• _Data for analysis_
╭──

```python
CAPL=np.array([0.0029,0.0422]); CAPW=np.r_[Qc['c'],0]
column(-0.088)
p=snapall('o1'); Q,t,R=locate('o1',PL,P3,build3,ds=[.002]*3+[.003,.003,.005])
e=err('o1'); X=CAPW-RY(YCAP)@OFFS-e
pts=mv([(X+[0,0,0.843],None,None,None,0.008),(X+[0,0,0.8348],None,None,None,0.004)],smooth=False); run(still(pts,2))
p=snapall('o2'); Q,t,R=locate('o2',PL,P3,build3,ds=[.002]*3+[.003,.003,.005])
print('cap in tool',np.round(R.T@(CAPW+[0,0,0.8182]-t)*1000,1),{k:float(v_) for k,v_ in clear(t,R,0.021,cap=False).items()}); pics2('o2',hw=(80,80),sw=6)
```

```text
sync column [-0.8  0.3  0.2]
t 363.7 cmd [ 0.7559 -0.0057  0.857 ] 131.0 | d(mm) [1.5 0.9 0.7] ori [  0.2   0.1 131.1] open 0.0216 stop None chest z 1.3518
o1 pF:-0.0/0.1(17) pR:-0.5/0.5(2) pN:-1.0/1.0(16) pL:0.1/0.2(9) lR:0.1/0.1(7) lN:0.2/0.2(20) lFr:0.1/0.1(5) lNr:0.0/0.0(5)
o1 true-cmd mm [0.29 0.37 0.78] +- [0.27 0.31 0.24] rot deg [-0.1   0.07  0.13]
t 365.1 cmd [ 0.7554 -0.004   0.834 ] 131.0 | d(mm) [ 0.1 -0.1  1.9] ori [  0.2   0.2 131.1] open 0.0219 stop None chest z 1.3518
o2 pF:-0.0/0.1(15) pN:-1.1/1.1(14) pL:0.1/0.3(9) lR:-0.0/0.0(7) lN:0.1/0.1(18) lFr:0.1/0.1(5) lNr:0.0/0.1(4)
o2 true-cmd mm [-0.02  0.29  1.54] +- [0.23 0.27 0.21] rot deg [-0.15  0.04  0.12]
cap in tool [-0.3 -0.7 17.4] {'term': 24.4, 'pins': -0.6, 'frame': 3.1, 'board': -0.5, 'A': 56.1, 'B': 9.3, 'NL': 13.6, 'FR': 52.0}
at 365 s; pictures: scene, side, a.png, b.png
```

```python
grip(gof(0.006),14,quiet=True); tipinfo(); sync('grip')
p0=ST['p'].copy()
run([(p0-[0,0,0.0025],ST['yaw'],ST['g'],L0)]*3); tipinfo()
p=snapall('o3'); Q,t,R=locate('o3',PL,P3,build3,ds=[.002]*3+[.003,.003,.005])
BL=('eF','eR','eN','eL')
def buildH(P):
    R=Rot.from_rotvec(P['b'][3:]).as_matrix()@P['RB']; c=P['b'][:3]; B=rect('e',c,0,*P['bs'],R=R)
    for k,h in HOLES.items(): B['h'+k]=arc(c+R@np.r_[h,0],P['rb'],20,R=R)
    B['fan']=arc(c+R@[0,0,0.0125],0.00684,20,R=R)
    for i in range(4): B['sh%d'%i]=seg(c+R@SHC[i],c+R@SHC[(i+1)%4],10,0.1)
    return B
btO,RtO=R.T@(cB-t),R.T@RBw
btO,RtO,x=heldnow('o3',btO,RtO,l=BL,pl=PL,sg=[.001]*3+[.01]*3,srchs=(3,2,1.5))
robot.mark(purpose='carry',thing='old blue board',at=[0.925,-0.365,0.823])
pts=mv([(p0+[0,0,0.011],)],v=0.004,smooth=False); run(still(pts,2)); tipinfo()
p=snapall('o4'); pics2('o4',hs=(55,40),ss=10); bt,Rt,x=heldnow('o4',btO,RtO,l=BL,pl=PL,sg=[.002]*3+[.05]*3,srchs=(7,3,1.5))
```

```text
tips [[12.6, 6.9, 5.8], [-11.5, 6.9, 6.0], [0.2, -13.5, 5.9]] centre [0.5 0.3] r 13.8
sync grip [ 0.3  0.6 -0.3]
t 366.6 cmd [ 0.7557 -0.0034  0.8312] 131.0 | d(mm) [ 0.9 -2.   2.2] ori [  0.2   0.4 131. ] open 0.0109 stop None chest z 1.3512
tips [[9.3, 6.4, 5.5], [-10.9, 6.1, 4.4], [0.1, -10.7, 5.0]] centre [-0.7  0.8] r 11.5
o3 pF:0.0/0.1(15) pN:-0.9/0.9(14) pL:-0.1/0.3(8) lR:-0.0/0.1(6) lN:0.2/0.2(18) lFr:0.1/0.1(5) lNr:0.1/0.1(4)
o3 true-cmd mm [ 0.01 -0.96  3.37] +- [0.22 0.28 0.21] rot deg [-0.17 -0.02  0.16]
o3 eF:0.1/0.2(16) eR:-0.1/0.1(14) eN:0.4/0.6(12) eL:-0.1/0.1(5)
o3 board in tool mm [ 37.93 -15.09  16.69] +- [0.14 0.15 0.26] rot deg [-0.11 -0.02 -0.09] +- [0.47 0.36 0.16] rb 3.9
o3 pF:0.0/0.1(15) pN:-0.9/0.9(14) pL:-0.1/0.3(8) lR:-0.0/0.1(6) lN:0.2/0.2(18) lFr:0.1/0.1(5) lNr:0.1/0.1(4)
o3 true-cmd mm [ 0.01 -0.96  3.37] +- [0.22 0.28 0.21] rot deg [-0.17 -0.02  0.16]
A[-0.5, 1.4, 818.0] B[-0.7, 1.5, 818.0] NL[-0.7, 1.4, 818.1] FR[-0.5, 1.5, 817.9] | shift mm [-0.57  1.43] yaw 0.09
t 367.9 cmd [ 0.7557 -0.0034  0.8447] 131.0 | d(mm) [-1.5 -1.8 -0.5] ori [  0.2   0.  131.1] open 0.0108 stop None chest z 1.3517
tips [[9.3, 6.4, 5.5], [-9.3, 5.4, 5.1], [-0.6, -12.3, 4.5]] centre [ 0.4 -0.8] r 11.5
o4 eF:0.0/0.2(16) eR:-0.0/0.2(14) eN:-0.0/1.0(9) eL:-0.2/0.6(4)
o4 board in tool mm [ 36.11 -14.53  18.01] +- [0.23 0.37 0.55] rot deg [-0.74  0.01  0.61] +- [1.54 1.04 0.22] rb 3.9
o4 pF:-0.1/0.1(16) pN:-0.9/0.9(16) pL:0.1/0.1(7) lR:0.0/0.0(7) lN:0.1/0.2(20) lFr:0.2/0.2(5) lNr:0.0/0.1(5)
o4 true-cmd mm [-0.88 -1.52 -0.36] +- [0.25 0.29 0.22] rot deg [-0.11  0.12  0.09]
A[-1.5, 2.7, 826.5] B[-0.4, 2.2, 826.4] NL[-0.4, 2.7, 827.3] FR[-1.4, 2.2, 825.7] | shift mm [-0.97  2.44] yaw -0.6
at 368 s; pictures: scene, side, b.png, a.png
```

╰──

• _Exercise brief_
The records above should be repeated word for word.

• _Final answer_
```python
CAPL=np.array([0.0029,0.0422]); CAPW=np.r_[Qc['c'],0]
column(-0.088)
p=snapall('o1'); Q,t,R=locate('o1',PL,P3,build3,ds=[.002]*3+[.003,.003,.005])
e=err('o1'); X=CAPW-RY(YCAP)@OFFS-e
pts=mv([(X+[0,0,0.843],None,None,None,0.008),(X+[0,0,0.8348],None,None,None,0.004)],smooth=False); run(still(pts,2))
p=snapall('o2'); Q,t,R=locate('o2',PL,P3,build3,ds=[.002]*3+[.003,.003,.005])
print('cap in tool',np.round(R.T@(CAPW+[0,0,0.8182]-t)*1000,1),{k:float(v_) for k,v_ in clear(t,R,0.021,cap=False).items()}); pics2('o2',hw=(80,80),sw=6)
```

```text
sync column [-0.8  0.3  0.2]
t 363.7 cmd [ 0.7559 -0.0057  0.857 ] 131.0 | d(mm) [1.5 0.9 0.7] ori [  0.2   0.1 131.1] open 0.0216 stop None chest z 1.3518
o1 pF:-0.0/0.1(17) pR:-0.5/0.5(2) pN:-1.0/1.0(16) pL:0.1/0.2(9) lR:0.1/0.1(7) lN:0.2/0.2(20) lFr:0.1/0.1(5) lNr:0.0/0.0(5)
o1 true-cmd mm [0.29 0.37 0.78] +- [0.27 0.31 0.24] rot deg [-0.1   0.07  0.13]
t 365.1 cmd [ 0.7554 -0.004   0.834 ] 131.0 | d(mm) [ 0.1 -0.1  1.9] ori [  0.2   0.2 131.1] open 0.0219 stop None chest z 1.3518
o2 pF:-0.0/0.1(15) pN:-1.1/1.1(14) pL:0.1/0.3(9) lR:-0.0/0.0(7) lN:0.1/0.1(18) lFr:0.1/0.1(5) lNr:0.0/0.1(4)
o2 true-cmd mm [-0.02  0.29  1.54] +- [0.23 0.27 0.21] rot deg [-0.15  0.04  0.12]
cap in tool [-0.3 -0.7 17.4] {'term': 24.4, 'pins': -0.6, 'frame': 3.1, 'board': -0.5, 'A': 56.1, 'B': 9.3, 'NL': 13.6, 'FR': 52.0}
at 365 s; pictures: scene, side, a.png, b.png
```

```python
grip(gof(0.006),14,quiet=True); tipinfo(); sync('grip')
p0=ST['p'].copy()
run([(p0-[0,0,0.0025],ST['yaw'],ST['g'],L0)]*3); tipinfo()
p=snapall('o3'); Q,t,R=locate('o3',PL,P3,build3,ds=[.002]*3+[.003,.003,.005])
BL=('eF','eR','eN','eL')
def buildH(P):
    R=Rot.from_rotvec(P['b'][3:]).as_matrix()@P['RB']; c=P['b'][:3]; B=rect('e',c,0,*P['bs'],R=R)
    for k,h in HOLES.items(): B['h'+k]=arc(c+R@np.r_[h,0],P['rb'],20,R=R)
    B['fan']=arc(c+R@[0,0,0.0125],0.00684,20,R=R)
    for i in range(4): B['sh%d'%i]=seg(c+R@SHC[i],c+R@SHC[(i+1)%4],10,0.1)
    return B
btO,RtO=R.T@(cB-t),R.T@RBw
btO,RtO,x=heldnow('o3',btO,RtO,l=BL,pl=PL,sg=[.001]*3+[.01]*3,srchs=(3,2,1.5))
robot.mark(purpose='carry',thing='old blue board',at=[0.925,-0.365,0.823])
pts=mv([(p0+[0,0,0.011],)],v=0.004,smooth=False); run(still(pts,2)); tipinfo()
p=snapall('o4'); pics2('o4',hs=(55,40),ss=10); bt,Rt,x=heldnow('o4',btO,RtO,l=BL,pl=PL,sg=[.002]*3+[.05]*3,srchs=(7,3,1.5))
```

```text
tips [[12.6, 6.9, 5.8], [-11.5, 6.9, 6.0], [0.2, -13.5, 5.9]] centre [0.5 0.3] r 13.8
sync grip [ 0.3  0.6 -0.3]
t 366.6 cmd [ 0.7557 -0.0034  0.8312] 131.0 | d(mm) [ 0.9 -2.   2.2] ori [  0.2   0.4 131. ] open 0.0109 stop None chest z 1.3512
tips [[9.3, 6.4, 5.5], [-10.9, 6.1, 4.4], [0.1, -10.7, 5.0]] centre [-0.7  0.8] r 11.5
o3 pF:0.0/0.1(15) pN:-0.9/0.9(14) pL:-0.1/0.3(8) lR:-0.0/0.1(6) lN:0.2/0.2(18) lFr:0.1/0.1(5) lNr:0.1/0.1(4)
o3 true-cmd mm [ 0.01 -0.96  3.37] +- [0.22 0.28 0.21] rot deg [-0.17 -0.02  0.16]
o3 eF:0.1/0.2(16) eR:-0.1/0.1(14) eN:0.4/0.6(12) eL:-0.1/0.1(5)
o3 board in tool mm [ 37.93 -15.09  16.69] +- [0.14 0.15 0.26] rot deg [-0.11 -0.02 -0.09] +- [0.47 0.36 0.16] rb 3.9
o3 pF:0.0/0.1(15) pN:-0.9/0.9(14) pL:-0.1/0.3(8) lR:-0.0/0.1(6) lN:0.2/0.2(18) lFr:0.1/0.1(5) lNr:0.1/0.1(4)
o3 true-cmd mm [ 0.01 -0.96  3.37] +- [0.22 0.28 0.21] rot deg [-0.17 -0.02  0.16]
A[-0.5, 1.4, 818.0] B[-0.7, 1.5, 818.0] NL[-0.7, 1.4, 818.1] FR[-0.5, 1.5, 817.9] | shift mm [-0.57  1.43] yaw 0.09
t 367.9 cmd [ 0.7557 -0.0034  0.8447] 131.0 | d(mm) [-1.5 -1.8 -0.5] ori [  0.2   0.  131.1] open 0.0108 stop None chest z 1.3517
tips [[9.3, 6.4, 5.5], [-9.3, 5.4, 5.1], [-0.6, -12.3, 4.5]] centre [ 0.4 -0.8] r 11.5
o4 eF:0.0/0.2(16) eR:-0.0/0.2(14) eN:-0.0/1.0(9) eL:-0.2/0.6(4)
o4 board in tool mm [ 36.11 -14.53  18.01] +- [0.23 0.37 0.55] rot deg [-0.74  0.01  0.61] +- [1.54 1.04 0.22] rb 3.9
o4 pF:-0.1/0.1(16) pN:-0.9/0.9(16) pL:0.1/0.1(7) lR:0.0/0.0(7) lN:0.1/0.2(20) lFr:0.2/0.2(5) lNr:0.0/0.1(5)
o4 true-cmd mm [-0.88 -1.52 -0.36] +- [0.25 0.29 0.22] rot deg [-0.11  0.12  0.09]
A[-1.5, 2.7, 826.5] B[-0.4, 2.2, 826.4] NL[-0.4, 2.7, 827.3] FR[-1.4, 2.2, 825.7] | shift mm [-0.97  2.44] yaw -0.6
at 368 s; pictures: scene, side, b.png, a.png
```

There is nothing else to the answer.